Re: Thread implementations...

Albert D. Cahalan (acahalan@cs.uml.edu)
Thu, 25 Jun 1998 09:47:38 -0400 (EDT)


Dave Wragg writes:
> "Albert D. Cahalan" <acahalan@cs.uml.edu> writes:
>> Dave Wragg writes:

>>> should be easier than making CLONE_PID work properly, which would
>>> require the same sorts of changes plus adding thread IDs and some new
>>> syscalls).
>>
>> Maybe CLONE_PID ought to be your CLONE_MINOR. It would be very good
>> to kill the current CLONE_PID, since /proc can not handle it.
>> Let's think of /proc as having thread ID directories, not process ID
>> directories. The process ID is equal to the thread ID of the manager
>> thread. We just need a way to tell procps that not all threads in /proc
>> are manager threads, perhaps with /proc/$TID/threads files.
>
> This appears easy enough to do. The procfs code just has to omit minor
> threads from the normal process listing, and put them in the directory
> of the leader thread instead.

It is better to avoid that, because it is unnecessarily complicated.
The existing CLONE_PID is simply bad. The concept isn't bad.
Solution: /proc has numeric directories, named by _thread_ ID.

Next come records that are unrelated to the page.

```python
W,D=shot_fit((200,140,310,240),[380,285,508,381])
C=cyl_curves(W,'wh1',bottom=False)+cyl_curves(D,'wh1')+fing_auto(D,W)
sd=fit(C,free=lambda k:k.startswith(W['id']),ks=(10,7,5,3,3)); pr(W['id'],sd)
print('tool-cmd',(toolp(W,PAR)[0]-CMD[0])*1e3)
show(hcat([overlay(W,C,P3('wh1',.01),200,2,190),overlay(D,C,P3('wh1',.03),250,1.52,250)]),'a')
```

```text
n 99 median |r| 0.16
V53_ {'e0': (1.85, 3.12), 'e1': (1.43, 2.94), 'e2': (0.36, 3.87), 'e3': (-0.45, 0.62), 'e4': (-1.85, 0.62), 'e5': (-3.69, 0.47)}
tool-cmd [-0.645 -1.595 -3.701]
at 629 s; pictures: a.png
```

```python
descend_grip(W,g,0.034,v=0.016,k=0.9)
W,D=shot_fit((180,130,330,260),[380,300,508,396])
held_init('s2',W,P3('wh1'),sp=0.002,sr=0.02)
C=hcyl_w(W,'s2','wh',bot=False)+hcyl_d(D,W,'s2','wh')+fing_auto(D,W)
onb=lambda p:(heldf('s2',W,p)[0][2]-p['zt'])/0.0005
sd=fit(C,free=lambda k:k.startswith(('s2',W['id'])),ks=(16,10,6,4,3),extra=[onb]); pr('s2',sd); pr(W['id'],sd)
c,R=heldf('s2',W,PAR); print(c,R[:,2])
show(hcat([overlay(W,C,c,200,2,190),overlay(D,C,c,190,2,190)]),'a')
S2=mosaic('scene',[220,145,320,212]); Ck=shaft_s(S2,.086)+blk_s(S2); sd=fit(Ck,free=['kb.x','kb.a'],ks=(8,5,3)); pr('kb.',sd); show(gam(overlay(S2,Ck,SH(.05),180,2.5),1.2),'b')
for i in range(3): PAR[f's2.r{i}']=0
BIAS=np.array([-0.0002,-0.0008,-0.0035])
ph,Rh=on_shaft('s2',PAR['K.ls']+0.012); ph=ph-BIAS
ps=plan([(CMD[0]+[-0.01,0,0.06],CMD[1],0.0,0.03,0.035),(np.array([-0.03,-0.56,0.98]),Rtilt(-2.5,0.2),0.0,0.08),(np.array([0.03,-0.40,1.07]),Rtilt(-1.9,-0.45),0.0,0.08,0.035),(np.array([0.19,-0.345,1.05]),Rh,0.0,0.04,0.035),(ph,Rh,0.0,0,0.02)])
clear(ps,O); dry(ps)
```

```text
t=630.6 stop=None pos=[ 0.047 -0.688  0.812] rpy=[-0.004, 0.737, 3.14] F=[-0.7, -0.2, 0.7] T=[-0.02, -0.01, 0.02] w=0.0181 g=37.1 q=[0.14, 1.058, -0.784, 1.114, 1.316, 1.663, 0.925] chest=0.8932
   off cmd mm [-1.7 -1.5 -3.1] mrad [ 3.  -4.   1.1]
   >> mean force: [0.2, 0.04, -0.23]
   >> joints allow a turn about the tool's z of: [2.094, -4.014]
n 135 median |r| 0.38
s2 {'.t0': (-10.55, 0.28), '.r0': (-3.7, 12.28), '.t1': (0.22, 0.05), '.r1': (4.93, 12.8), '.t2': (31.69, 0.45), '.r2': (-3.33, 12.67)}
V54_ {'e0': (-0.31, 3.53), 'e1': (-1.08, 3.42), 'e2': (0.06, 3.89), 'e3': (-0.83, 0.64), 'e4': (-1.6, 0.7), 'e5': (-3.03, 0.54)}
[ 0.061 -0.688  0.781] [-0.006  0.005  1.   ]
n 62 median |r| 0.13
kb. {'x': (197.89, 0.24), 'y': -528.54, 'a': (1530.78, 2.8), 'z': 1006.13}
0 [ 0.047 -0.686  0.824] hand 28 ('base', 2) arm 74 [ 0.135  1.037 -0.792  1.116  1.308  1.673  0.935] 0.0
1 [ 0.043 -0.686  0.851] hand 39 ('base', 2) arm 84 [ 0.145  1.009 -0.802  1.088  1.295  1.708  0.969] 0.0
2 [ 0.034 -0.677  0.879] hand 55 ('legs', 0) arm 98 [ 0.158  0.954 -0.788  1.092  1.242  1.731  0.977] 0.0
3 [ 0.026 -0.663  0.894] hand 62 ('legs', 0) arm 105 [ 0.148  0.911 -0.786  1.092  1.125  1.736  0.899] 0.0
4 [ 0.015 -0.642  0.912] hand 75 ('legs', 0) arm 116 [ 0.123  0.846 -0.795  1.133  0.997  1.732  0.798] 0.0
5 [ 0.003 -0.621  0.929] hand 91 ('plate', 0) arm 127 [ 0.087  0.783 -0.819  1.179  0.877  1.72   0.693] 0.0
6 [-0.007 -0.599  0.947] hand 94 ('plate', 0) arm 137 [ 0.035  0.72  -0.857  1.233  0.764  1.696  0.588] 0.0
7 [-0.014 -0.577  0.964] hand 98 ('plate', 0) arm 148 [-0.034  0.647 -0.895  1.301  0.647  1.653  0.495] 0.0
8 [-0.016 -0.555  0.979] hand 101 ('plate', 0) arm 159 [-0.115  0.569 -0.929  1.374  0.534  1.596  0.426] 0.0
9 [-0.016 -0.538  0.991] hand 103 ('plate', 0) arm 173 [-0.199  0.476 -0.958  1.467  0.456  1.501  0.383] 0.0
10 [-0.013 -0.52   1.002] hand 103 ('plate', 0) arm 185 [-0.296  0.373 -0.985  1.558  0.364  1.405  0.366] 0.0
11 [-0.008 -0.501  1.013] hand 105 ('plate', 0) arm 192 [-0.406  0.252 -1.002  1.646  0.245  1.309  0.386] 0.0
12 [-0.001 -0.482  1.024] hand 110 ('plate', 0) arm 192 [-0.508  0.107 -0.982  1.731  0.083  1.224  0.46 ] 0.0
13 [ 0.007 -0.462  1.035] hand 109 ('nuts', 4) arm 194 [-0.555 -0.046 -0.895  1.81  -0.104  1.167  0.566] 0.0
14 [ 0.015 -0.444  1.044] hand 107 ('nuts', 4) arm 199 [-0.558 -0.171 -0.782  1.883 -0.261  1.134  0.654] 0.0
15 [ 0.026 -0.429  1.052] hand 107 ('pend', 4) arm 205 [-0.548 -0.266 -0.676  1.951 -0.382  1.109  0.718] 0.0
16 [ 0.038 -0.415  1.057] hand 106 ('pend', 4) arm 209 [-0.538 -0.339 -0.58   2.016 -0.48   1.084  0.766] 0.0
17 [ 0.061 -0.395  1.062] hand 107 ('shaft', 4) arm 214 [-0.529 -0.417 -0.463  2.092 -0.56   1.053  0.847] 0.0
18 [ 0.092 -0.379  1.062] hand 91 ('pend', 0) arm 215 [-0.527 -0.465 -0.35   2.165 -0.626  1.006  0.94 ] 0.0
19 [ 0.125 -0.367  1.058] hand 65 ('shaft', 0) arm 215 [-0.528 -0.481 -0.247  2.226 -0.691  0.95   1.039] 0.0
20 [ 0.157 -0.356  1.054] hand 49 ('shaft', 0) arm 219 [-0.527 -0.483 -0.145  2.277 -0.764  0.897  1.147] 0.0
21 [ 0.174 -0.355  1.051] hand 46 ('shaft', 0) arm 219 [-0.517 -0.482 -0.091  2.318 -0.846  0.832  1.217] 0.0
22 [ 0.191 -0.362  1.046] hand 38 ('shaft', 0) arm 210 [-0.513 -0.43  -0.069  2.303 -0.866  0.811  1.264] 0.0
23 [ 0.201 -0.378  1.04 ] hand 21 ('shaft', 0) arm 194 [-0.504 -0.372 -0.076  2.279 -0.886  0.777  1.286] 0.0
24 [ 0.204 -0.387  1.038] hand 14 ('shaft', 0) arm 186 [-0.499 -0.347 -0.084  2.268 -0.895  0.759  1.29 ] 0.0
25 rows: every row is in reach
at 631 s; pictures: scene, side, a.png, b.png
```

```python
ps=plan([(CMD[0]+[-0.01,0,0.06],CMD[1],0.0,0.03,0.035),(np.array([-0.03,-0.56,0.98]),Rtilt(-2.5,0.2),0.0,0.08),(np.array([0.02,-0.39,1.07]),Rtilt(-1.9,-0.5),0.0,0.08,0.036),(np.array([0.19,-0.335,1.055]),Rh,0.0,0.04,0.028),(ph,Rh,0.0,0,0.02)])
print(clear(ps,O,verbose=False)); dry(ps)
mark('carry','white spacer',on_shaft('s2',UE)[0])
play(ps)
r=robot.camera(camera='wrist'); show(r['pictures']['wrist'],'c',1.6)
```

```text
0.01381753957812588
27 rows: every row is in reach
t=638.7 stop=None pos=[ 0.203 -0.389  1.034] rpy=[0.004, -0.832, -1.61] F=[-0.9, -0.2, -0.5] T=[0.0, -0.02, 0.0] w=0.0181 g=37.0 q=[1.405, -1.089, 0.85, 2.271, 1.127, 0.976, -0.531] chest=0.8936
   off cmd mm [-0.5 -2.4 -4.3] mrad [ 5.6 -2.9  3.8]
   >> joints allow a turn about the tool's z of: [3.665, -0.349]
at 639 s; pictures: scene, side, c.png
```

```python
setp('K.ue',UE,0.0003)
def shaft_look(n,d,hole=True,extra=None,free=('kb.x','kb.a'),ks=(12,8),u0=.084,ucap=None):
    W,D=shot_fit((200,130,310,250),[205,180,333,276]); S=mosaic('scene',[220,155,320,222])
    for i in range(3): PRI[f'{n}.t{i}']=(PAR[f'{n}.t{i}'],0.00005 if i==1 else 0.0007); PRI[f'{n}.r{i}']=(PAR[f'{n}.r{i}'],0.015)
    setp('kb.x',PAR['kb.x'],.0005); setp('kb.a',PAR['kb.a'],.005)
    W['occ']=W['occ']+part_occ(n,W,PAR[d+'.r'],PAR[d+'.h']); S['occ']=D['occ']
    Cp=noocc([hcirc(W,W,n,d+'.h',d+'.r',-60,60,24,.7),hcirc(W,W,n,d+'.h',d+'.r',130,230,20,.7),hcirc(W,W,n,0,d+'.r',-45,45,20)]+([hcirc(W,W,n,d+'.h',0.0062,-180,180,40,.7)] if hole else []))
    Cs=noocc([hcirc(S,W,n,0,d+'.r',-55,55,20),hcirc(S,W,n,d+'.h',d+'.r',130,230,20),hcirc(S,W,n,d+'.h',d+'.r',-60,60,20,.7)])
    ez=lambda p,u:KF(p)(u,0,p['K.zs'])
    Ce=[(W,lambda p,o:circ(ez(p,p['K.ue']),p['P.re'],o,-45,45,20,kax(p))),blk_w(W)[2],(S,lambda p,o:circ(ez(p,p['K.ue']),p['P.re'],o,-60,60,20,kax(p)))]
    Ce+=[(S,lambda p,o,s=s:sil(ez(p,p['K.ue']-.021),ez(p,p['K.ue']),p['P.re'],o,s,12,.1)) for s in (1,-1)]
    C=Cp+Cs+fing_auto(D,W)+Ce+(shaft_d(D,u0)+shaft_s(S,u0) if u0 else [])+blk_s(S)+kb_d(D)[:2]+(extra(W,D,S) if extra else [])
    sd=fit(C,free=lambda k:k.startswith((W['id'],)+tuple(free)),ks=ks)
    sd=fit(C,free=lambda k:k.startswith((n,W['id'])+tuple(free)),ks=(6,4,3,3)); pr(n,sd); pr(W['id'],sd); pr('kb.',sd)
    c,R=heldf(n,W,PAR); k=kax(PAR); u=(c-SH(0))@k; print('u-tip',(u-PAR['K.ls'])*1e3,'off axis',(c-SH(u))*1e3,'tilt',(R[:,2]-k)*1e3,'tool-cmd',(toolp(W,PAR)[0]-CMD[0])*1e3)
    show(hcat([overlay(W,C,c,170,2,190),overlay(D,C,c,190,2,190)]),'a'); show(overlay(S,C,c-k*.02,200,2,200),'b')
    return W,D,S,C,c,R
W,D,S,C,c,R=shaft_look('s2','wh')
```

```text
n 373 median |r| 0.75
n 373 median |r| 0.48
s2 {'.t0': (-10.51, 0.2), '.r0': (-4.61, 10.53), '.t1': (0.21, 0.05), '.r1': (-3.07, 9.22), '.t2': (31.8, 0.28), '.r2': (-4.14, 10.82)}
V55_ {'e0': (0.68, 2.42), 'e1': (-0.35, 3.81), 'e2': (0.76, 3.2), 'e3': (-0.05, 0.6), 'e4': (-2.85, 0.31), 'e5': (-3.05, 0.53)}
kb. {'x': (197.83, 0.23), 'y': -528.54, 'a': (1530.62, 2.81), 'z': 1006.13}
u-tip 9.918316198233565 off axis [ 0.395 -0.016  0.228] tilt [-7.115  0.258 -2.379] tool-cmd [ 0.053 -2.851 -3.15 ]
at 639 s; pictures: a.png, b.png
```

Example: We have process 10, which is a normal process. Like all
processes, it has a manager thread with a TID equal to the PID.
This process becomes multithreaded. We get something like this:

/proc/10 original thread, now the manager. PID==TID
/proc/13 thread 13 (system-wide numer) has PID 10 also
/proc/42 another thread with PID 10
/proc/78 another thread with PID 10

>> I think CLONE_PID doesn't look so impossible if you redefine the
>> contents of /proc as thread directories.
>
> In principle completing CLONE_PID is not much more work than what I'm
> doing. However, for every place where the kernel exposes a pid to
> userspace, somene will need to consider whether a thread equivalent is
> needed and if so write the code. Which sounds like a lot of trouble
> for something we can do perfectly well without.

You planned to fix signal handling, right? With that and the stuff
you already wrote, I'd say you have a working CLONE_PID. The current
CLONE_PID looks like bad news for security and hasn't been useful.
I would suggest that you just recycle the CLONE_PID name and bit.